William Allen High School, often referred to as Allen High School or simply Allen, is one of two large, urban public high schools of the Allentown School District in Allentown, Pennsylvania. The school provides public education for grades 9 through 12. William Allen High School is located at 106 N. 17th Street in Allentown. It serves students from center city and the city's westside. The city's other public high school, Dieruff High School, serves students from Allentown's eastern and southern sections.

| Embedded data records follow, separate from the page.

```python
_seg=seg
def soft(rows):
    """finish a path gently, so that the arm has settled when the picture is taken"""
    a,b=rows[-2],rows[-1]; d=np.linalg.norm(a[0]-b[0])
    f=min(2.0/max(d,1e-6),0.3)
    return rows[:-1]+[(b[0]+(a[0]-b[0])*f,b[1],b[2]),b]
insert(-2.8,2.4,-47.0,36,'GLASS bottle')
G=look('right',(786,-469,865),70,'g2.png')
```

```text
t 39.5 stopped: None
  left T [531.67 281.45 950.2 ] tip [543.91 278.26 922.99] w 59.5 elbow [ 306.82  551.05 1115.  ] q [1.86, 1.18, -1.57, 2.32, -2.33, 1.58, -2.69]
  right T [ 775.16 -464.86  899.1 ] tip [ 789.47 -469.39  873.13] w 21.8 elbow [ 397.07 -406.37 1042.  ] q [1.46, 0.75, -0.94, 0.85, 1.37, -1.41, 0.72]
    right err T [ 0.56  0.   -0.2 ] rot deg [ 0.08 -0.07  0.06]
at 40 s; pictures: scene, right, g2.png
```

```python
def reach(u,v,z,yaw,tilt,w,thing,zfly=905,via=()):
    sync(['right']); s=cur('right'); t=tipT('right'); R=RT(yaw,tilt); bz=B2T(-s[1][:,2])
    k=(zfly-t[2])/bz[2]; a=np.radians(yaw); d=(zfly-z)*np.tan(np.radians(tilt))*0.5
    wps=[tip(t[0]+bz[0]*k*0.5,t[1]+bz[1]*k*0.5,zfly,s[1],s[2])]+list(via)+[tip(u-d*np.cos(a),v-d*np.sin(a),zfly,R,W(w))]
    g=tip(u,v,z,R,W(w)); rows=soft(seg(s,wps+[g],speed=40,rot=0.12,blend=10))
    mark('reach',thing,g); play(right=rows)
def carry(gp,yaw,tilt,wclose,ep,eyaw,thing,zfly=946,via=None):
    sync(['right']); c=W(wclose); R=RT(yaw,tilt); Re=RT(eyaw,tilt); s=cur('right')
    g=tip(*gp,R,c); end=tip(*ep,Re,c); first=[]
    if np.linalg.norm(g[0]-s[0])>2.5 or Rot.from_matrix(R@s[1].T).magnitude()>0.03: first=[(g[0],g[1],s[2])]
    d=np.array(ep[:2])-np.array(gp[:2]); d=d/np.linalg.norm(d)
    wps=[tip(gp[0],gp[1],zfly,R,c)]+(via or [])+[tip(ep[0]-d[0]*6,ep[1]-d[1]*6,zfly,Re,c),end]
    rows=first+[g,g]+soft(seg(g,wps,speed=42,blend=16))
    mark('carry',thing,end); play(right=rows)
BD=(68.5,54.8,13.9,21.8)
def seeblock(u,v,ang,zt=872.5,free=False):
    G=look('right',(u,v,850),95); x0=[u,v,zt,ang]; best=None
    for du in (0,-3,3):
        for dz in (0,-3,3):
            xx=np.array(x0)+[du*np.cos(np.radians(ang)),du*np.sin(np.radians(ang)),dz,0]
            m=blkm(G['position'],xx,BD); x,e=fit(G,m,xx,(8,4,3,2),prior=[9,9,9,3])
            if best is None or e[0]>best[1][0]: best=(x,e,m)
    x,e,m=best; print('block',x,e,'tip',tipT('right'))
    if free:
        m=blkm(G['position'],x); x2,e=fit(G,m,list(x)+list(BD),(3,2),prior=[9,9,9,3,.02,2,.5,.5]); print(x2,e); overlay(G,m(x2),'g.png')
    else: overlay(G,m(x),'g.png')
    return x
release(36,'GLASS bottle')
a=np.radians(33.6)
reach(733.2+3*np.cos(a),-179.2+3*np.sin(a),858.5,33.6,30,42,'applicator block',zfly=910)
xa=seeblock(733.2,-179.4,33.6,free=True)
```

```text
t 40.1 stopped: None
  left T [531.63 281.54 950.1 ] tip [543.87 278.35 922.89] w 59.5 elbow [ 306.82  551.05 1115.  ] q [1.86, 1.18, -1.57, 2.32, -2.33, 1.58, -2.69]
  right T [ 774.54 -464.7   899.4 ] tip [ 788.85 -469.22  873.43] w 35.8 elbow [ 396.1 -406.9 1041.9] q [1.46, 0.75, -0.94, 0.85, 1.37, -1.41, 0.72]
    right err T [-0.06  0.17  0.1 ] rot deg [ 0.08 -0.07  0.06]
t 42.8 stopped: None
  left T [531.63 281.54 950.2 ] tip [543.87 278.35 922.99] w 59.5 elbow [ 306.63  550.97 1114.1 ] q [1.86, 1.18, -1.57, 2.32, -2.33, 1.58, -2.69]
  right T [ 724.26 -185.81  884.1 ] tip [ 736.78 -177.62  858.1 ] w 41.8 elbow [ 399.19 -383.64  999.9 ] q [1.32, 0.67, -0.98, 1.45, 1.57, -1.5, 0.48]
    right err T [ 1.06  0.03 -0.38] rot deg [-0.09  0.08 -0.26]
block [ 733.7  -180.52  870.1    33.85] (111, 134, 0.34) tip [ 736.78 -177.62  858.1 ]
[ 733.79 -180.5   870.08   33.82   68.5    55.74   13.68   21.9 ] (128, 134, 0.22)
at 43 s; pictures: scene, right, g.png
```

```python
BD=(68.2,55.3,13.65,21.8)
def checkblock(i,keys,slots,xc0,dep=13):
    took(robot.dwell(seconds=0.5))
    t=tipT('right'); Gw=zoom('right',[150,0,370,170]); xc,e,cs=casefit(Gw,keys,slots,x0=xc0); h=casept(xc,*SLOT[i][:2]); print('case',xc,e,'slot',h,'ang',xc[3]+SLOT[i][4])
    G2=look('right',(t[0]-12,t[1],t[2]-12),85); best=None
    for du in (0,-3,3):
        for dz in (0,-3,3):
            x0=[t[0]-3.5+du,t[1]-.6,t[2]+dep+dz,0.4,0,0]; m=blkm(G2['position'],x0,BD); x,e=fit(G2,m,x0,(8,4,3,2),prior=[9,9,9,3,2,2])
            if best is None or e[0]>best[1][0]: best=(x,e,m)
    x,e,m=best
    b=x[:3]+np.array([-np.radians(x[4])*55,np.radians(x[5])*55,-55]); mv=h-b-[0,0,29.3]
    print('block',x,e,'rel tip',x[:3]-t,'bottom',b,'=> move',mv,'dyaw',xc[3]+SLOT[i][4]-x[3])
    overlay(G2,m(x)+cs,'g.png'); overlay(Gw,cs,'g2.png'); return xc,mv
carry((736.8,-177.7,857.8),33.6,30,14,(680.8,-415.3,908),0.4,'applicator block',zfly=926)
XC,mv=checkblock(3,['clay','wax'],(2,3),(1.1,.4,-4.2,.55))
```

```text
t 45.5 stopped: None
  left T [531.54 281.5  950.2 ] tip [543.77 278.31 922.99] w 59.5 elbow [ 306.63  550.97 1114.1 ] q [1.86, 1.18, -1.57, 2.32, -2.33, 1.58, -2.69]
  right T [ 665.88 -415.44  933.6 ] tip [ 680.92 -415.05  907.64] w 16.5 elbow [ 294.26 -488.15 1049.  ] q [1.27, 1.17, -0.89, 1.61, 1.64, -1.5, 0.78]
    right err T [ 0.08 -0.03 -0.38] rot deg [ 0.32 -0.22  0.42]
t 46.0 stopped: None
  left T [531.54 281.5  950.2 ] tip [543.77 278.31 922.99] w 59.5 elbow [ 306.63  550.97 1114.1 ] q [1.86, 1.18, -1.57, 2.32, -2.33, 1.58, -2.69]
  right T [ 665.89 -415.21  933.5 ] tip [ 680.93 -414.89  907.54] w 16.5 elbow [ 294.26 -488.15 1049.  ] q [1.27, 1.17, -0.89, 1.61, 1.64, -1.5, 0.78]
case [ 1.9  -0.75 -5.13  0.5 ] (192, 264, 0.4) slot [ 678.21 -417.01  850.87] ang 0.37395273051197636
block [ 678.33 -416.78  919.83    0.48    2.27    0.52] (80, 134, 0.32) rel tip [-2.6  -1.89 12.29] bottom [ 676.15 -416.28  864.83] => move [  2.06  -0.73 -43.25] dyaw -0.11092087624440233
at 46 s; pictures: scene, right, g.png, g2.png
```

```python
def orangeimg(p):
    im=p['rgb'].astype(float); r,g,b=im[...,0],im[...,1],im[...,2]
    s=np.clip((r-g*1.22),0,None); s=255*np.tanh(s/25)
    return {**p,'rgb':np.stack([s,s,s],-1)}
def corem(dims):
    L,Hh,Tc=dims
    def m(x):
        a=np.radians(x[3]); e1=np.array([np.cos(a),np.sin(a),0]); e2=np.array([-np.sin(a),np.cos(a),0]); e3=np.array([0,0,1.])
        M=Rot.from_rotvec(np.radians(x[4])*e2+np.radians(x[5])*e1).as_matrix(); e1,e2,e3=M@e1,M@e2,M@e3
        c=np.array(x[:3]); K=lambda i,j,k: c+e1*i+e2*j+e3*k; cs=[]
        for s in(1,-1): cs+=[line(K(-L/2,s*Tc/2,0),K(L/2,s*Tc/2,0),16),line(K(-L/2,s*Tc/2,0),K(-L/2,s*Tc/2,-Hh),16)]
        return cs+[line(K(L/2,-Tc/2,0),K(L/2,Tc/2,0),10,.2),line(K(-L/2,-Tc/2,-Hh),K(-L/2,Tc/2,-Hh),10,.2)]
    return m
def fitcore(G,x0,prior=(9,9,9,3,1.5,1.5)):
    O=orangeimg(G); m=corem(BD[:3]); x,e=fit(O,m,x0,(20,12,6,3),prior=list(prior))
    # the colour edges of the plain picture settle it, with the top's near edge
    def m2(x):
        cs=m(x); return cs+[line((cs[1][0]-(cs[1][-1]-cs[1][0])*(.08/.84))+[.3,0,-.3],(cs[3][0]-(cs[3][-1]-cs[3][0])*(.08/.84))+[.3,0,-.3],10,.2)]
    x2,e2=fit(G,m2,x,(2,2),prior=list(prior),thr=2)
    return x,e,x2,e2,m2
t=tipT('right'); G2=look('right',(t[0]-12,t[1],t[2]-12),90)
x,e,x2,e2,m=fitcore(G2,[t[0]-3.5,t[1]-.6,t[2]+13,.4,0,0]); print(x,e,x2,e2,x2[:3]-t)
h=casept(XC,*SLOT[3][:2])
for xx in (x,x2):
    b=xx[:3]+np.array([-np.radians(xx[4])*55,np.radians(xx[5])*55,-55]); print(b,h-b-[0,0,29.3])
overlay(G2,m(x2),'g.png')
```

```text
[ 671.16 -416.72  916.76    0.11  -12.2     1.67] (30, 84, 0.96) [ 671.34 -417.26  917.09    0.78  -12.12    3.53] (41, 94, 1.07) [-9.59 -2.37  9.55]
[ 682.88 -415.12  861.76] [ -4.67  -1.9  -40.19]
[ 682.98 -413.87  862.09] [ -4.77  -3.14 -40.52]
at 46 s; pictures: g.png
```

Until Dieruff's opening in 1959, William Allen High School was known as Allentown High School.

As of the 2024–25 school year, the school had an enrollment of 3,074 students, according to National Center for Education Statistics data.

High school students may choose to attend Lehigh Career and Technical Institute for vocational training in the trades. The Carbon-Lehigh Intermediate Unit, IU21, provides the Allentown School District with a wide variety of services like specialized education for disabled students and hearing, speech and visual disability services and professional development for staff and faculty. In 2015, the school district opened Building 21 Allentown as an experimental high school which focuses on building passion among students through career exploration.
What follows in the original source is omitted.